- Country: United States
- Location: Calhoun County, Texas
- Status: Proposed
- Owner: Long Mott Energy

Nuclear power station
- Reactor type: HTGR
- Reactor supplier: X-energy
- Thermal capacity: 800 MW_{th}

Power generation
- Nameplate capacity: 320 MW_{e}

= Long Mott Generating Station =

Proposed nuclear power station

The Long Mott Generating Station is a planned nuclear power station in Calhoun County, Texas. It will consist of four 80 MW_{e} Xe-100 small modular reactors (SMRs) and is being developed by X-energy and Dow Chemical Company. The plant will produce both power and process heat for Dow's Seadrift chemical facility, which is currently powered by natural gas, and is expected to come online in the early 2030s. It is expected to be the first commercial facility in the United States to use an advanced reactor for process heat.

== History ==
X-energy, a Rockville, Maryland-based SMR developer, received $80 million in 2020 from the Department of Energy's Advanced Reactor Demonstration Program (ARDP) to build four units of their 80 MW_{e} (200 MW_{th}) Xe-100 SMR, as well as to build a fuel fabrication facility for TRISO fuel.

Union Carbide, a subsidiary of Dow, operates the Seadrift Operations site, also known as Long Mott. The site manufactures around 4 billion pounds of plastics and other materials per year. Natural gas turbines located onsite supply both electricity and process heat.

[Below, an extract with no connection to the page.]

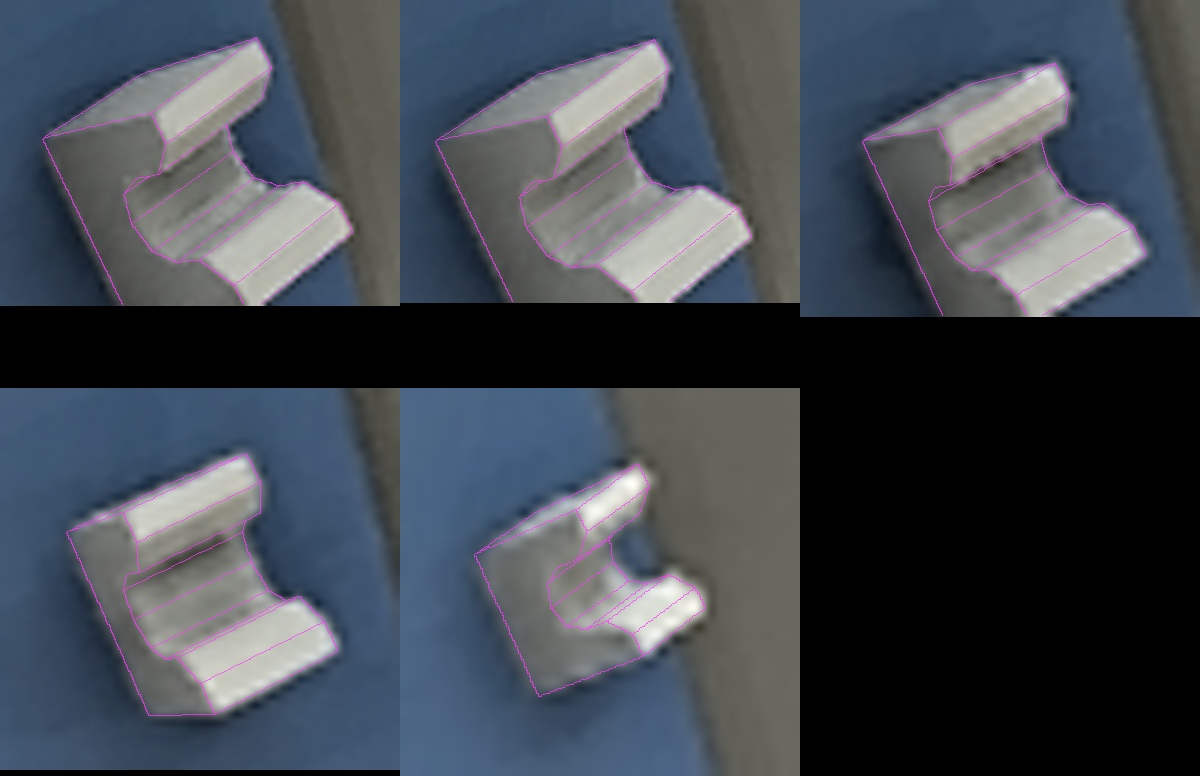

In May 2023, X-energy and Dow announced the selection of the Seadrift Operations site for deployment of four Xe-100 reactors. During operation, two reactors would supply electricity to the facility while the third would supply 200 MW_{th} of heat in the form of steam. The fourth would supply and sell power to the grid. The project will receive milestone-based funding through the ARDP.

X-energy broke ground on their TX-1 fuel fabrication facility, which will fabricate the company's proprietary TRISO-X fuel, in Oak Ridge, Tennessee in 2022. The facility is supported by the ARDP as well as the Inflation Reduction Act.

Dow's subsidiary, Long Mott Energy, LLC, submitted their construction permit to the Nuclear Regulatory Commission (NRC) on March 31, 2025. The NRC expects to complete their review within 18 months. However, Dow stated that they may not make a final decision to fund the project until 2028, after submitting an operating license application to the NRC.